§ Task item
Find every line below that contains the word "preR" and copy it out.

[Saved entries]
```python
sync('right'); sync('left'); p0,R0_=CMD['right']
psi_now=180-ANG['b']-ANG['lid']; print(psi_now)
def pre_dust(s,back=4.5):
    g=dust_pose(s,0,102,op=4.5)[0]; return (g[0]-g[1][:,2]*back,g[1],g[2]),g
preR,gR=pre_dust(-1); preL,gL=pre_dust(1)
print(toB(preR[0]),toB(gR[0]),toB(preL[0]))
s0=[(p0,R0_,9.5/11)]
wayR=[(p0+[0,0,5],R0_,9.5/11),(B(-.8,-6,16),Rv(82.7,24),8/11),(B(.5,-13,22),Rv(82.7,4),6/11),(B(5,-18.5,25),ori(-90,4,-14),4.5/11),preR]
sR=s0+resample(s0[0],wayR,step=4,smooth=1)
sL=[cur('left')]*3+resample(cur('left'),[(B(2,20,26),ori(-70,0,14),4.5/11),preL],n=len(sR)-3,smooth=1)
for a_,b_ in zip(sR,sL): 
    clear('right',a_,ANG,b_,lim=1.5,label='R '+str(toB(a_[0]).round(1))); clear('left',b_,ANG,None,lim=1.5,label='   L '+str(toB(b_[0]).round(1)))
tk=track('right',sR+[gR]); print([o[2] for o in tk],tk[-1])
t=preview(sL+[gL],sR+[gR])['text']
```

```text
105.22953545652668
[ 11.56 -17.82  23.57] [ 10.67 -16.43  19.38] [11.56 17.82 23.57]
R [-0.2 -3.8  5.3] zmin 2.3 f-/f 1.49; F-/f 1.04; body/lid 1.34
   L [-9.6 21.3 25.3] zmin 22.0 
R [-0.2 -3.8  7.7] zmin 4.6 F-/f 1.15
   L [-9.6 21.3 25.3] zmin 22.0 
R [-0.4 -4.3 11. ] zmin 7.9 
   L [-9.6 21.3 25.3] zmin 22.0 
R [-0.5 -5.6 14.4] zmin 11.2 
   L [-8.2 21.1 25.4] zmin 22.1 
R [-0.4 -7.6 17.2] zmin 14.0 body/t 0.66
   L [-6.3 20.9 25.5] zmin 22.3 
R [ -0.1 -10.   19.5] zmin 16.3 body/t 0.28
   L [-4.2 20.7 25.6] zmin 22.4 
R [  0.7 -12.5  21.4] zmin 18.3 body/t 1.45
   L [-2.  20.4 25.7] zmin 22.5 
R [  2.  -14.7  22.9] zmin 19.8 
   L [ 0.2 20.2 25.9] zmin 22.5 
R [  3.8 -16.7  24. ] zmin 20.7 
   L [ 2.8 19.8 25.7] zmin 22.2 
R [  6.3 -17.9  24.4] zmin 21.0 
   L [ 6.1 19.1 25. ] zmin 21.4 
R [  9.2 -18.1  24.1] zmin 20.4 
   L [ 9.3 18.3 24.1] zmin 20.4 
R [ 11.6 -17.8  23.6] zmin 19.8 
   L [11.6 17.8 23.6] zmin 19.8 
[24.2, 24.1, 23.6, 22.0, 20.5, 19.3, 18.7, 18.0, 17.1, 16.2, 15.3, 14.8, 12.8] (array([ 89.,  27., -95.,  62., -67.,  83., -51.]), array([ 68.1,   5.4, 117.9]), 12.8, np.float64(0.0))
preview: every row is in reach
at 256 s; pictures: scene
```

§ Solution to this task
preR,gR=pre_dust(-1); preL,gL=pre_dust(1)
print(toB(preR[0]),toB(gR[0]),toB(preL[0]))
wayR=[(p0+[0,0,5],R0_,9.5/11),(B(-.8,-6,16),Rv(82.7,24),8/11),(B(.5,-13,22),Rv(82.7,4),6/11),(B(5,-18.5,25),ori(-90,4,-14),4.5/11),preR]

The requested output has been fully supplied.